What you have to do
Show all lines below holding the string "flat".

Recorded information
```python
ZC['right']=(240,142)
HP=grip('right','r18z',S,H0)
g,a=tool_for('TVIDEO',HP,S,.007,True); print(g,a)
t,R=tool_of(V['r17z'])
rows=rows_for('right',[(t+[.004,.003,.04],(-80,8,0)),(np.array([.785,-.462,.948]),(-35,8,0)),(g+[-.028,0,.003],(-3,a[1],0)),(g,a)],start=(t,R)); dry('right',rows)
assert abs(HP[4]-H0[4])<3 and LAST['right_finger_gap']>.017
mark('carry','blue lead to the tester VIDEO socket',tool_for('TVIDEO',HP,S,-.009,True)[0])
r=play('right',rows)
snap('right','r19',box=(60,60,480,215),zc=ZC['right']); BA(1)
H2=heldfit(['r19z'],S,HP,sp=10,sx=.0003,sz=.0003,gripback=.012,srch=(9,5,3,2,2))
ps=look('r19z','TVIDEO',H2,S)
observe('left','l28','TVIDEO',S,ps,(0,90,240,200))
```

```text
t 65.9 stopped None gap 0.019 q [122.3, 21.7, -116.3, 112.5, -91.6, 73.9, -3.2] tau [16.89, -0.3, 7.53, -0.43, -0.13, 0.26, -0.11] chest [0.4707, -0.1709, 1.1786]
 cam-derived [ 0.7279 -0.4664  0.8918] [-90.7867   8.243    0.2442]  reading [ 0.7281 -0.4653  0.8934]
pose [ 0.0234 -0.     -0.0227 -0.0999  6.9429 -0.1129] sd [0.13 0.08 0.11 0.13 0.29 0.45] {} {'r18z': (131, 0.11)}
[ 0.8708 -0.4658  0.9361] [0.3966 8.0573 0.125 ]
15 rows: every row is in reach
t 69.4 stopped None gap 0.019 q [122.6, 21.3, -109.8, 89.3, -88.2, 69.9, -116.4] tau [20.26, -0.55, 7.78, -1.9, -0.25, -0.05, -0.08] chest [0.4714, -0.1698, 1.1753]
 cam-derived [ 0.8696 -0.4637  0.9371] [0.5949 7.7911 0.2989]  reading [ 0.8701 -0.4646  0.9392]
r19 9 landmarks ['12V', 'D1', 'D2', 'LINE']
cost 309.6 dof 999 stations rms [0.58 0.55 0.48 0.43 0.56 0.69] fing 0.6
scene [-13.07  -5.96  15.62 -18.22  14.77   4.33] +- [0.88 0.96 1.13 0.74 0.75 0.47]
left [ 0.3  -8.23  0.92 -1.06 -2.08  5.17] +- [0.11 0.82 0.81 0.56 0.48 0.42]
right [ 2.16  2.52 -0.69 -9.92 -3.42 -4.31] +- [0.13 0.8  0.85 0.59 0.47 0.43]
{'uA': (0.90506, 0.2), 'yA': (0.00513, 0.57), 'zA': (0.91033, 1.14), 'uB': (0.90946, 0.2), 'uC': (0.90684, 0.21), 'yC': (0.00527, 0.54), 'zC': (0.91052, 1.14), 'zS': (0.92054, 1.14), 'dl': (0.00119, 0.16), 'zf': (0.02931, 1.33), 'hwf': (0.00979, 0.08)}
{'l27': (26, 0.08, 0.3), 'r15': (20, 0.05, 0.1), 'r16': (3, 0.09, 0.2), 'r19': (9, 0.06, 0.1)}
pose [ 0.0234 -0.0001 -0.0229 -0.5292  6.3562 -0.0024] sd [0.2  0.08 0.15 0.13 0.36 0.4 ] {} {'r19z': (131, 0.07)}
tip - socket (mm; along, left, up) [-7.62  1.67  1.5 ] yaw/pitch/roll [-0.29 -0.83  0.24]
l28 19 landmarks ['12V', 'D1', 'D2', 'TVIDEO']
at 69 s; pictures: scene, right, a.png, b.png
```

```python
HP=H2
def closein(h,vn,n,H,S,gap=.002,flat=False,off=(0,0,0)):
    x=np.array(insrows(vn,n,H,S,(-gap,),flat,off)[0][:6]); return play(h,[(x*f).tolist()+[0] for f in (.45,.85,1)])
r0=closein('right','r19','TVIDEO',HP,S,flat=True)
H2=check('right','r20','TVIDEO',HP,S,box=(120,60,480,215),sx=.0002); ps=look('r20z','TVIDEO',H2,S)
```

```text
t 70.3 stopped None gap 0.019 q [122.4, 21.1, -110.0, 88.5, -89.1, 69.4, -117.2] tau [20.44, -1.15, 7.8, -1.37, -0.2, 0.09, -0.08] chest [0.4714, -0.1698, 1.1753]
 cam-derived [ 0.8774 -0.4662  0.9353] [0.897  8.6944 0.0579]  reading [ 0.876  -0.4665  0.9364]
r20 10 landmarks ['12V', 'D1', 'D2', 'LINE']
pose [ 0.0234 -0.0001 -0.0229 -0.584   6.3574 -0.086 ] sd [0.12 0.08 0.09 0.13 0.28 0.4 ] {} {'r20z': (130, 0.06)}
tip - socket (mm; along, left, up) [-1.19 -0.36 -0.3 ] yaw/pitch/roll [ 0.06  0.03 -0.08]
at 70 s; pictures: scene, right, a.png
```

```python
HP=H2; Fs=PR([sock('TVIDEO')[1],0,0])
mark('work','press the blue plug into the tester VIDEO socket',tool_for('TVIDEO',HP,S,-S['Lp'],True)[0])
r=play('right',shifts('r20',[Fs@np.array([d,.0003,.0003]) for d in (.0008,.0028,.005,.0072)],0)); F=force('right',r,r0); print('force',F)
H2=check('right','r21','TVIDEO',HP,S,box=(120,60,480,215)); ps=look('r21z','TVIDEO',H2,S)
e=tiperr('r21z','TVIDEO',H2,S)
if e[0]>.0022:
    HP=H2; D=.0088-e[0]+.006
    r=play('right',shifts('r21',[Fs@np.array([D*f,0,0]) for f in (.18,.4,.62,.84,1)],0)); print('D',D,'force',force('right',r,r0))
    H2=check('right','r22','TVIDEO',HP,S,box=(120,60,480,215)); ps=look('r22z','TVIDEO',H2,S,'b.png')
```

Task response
def closein(h,vn,n,H,S,gap=.002,flat=False,off=(0,0,0)):
    x=np.array(insrows(vn,n,H,S,(-gap,),flat,off)[0][:6]); return play(h,[(x*f).tolist()+[0] for f in (.45,.85,1)])
r0=closein('right','r19','TVIDEO',HP,S,flat=True)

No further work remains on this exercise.